In a physical shop everyone from the doorman to the executive at the counter will recognize you if you are a regular customer. In online stores this is much harder, and you have to provide a password to establish who you are. Secure access through password authentication is a necessity in online transactions. At the same time, password managers provide an essential service helping you to easily buy products from different online retailers. The same platform can also manage all your reward points making them easily accessible anywhere. But a physical retail outlet will take some time to process the same purchases and reward points. These problems need an efficient solution.
Problem office the Identity Gap
This difference between who you are online and who you are offline is difficult to manage for most people.

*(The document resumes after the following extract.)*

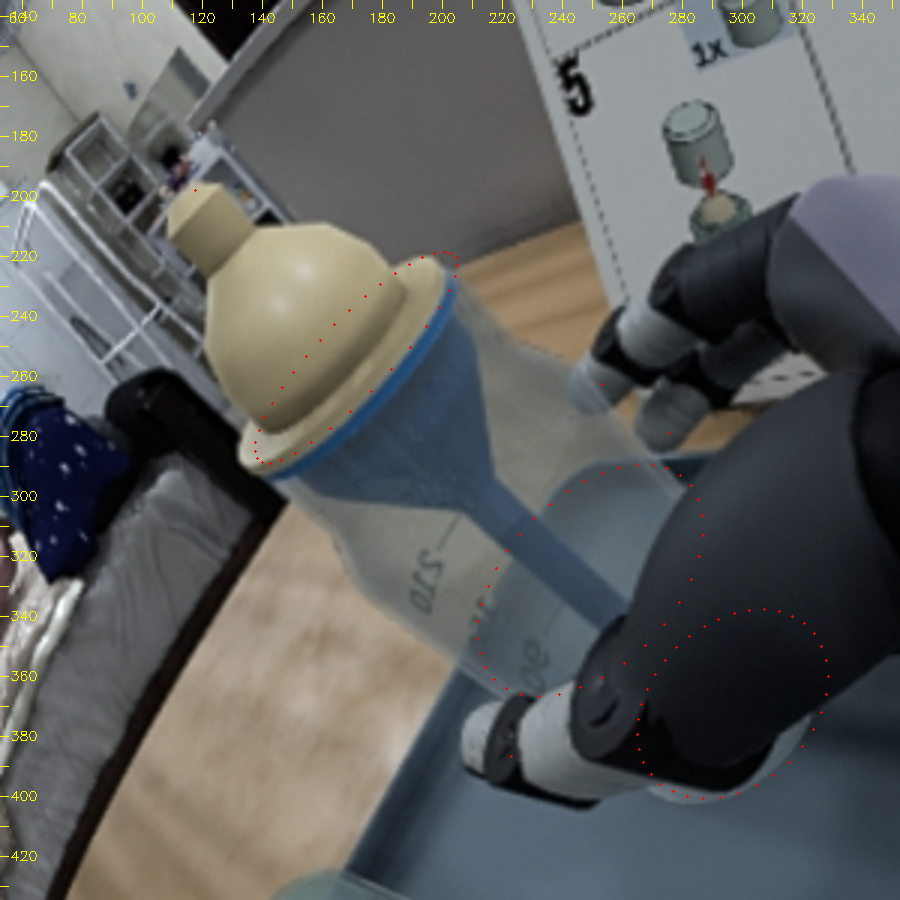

It is known as the Identity Gap. In banking, it is easier for customers to make online transactions with few clicks using a unique username and password. But in a physical bank branch the same person has to provide bank cards and PINs.

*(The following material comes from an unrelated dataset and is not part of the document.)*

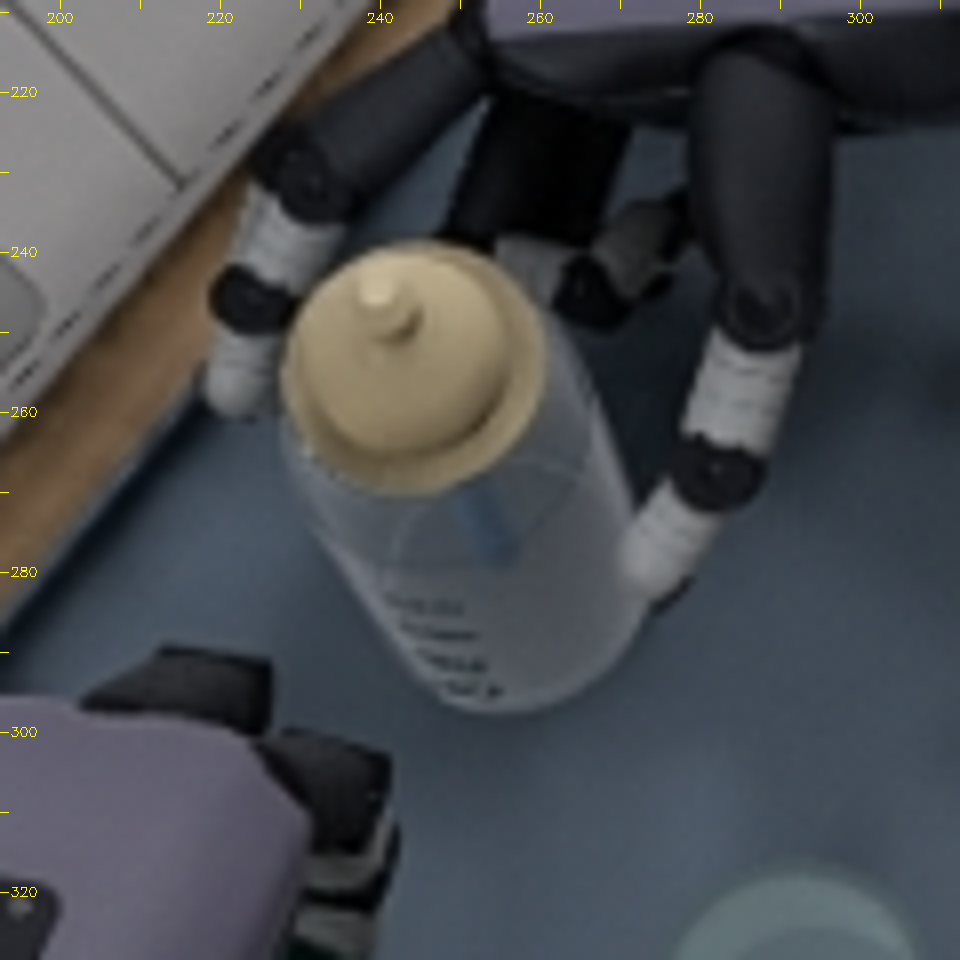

The main problem is that the online identity of a legitimate user is completely isolated from their identity in the physical world and determined by different sets of information. With the digital transformation of our day-to-day lives in full swing, more and more people are looking for a viable solution to this problem in different sectors.
Digital ID as a solution
The clear solution is to create a singular unified identity for customers across online and offline platforms. Mobile and biometrics technologies are sufficiently advanced to allow this bridging of the Identity Gap. An important innovation in this field is taking a hybrid approach today to manage user identities across the real and virtual worlds. Using this method the user has full control over their sensitive personal data. Besides, trusted third parties can also maintain their own data about specific interactions with a particular end user through this technology.
The result is that a Digital ID for the customer always exists at their own disposal. Third parties can use their own records to verify this data whenever authentication is required, such as while opening a bank account. This avoids the messy process of sharing and verifying essential paper documents at all these checkpoints. Such technology is already in use in certain airports for passenger identification and its broader application will help narrow the Identity Gap.